Betroffen sind bisher mehr als 30 Wildvogelarten, vor allem Wasservögel sowie Fisch- und Aasfresser. An der Spitze, auch in Deutschland, steht die Reiherente, gefolgt von Tafelenten, Blesshühnern, Schwänen sowie Lach- und anderen Möwen. Auch tote Haubentaucher, Flussseeschwalben, Meeresenten, Wildgänse, Kormorane, Graureiher, Störche, Pelikane und Krähen wurden gefunden. Dazu kommen vereinzelt Mäusebussarde, Seeadler und Eulen.
Dass Wildvögel und Nutzgeflügel sich gegenseitig mit Vogelgrippeviren anstecken können, ist unbestritten. Auch ist bekannt, dass in Wildvogelpopulationen gering ansteckende Varianten von Vogelgrippeviren verbreitet sind. Wo und wie das hochansteckende H5N8-Virus seit dem letzten Ausbruch vor zwei Jahren überdauert hat, ist nicht abschließend geklärt. Die Ergebnisse der Feldstudien seit 2014 sowie der virologischen und serologischen Untersuchungen machen es laut Task Force unwahrscheinlich, dass Wildvögel ein H5N8-HPAI-Reservoir bilden. Die Vogelgrippeviren unterliegen einem ständigen Wandel. Zwar wurden in Europa 2016 mehr tote Wildvögel gemeldet als 2014/15. Da systematische Untersuchungen zur Sterblichkeit infizierter Vögel bisher fehlen, gibt es nach Ansicht der Task Force aber keine Beweise, dass das Virus gefährlicher geworden ist.

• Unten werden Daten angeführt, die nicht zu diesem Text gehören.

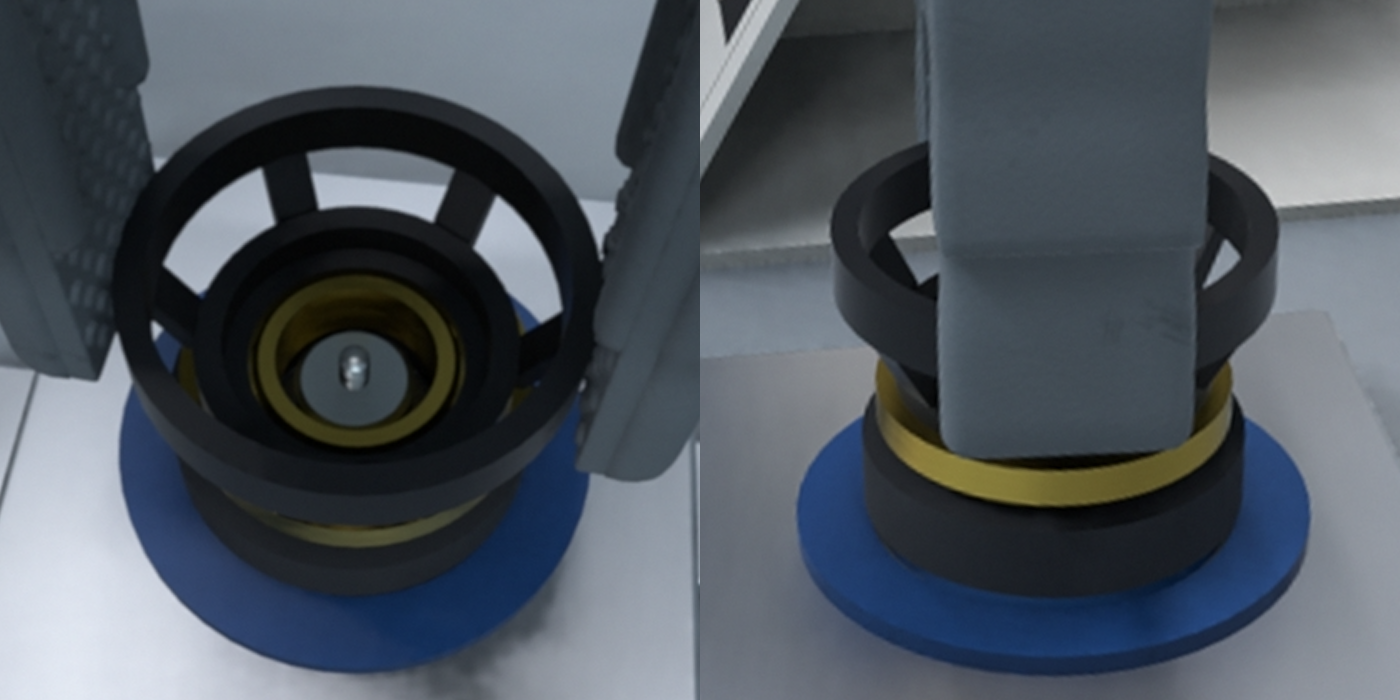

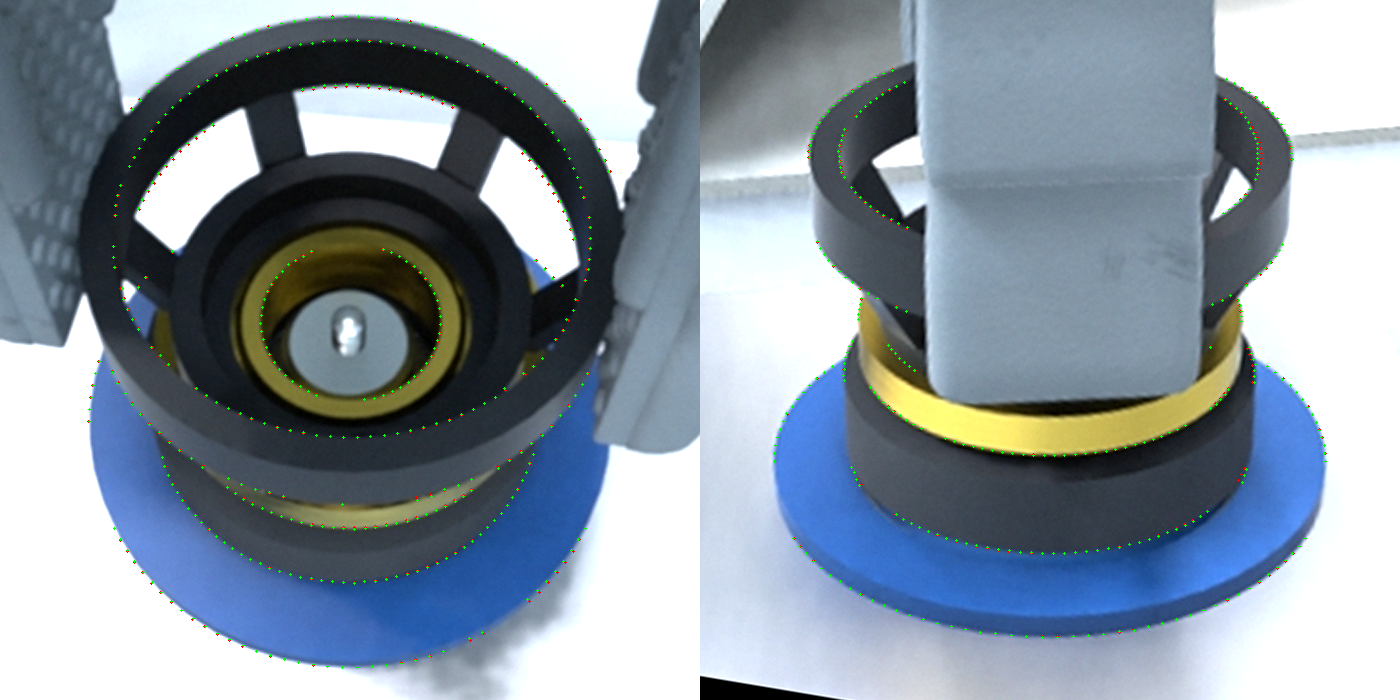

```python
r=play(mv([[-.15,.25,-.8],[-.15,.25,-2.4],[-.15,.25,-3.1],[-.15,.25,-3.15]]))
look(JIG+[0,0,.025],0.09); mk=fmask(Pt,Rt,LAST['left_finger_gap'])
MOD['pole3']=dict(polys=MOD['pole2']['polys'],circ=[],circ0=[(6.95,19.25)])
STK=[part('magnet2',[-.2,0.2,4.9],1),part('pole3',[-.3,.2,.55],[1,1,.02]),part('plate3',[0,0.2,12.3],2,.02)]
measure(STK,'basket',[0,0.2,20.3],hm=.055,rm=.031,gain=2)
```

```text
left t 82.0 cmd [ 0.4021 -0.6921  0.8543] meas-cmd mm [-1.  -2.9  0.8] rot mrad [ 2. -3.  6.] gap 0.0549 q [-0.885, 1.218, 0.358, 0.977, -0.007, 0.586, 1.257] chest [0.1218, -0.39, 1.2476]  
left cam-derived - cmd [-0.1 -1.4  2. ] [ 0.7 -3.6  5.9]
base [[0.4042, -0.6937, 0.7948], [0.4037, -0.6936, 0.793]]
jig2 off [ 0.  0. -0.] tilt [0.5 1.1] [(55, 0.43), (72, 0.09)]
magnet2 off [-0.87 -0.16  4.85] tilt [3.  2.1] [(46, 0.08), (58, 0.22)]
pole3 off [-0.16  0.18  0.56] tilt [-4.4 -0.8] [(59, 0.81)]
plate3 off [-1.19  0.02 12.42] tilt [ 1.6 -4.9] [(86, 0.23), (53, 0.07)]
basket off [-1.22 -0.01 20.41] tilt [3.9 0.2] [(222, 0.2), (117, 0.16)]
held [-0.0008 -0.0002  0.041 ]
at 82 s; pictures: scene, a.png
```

Die Wissenschaftliche Arbeitsgruppe zu Vogelgrippe und Wildvögeln (Scientific Task Force on Avian Influenza and Wild Birds) wurde bereits 2005 vom Umweltprogramm der Vereinten Nationen (UNEP), der Konvention zu wildlebenden wandernden Tierarten (CMS) und der Welt-Ernährungs- und Landwirtschaftsorganisation (FAO) ins Leben gerufen. Sie dient der Vernetzung und dem Wissensaustausch. Zu den Mitgliedern gehören auch das Afrikanisch-Eurasische Wasservogelabkommen (AEWA) und die Ramsar-Konvention zum Schutz der Feuchtgebiete, das Royal Veterinary College sowie Umweltverbände wie der Wildfowl & Wetlands Trust, Wetlands International und der NABU-Dachverband BirdLife International.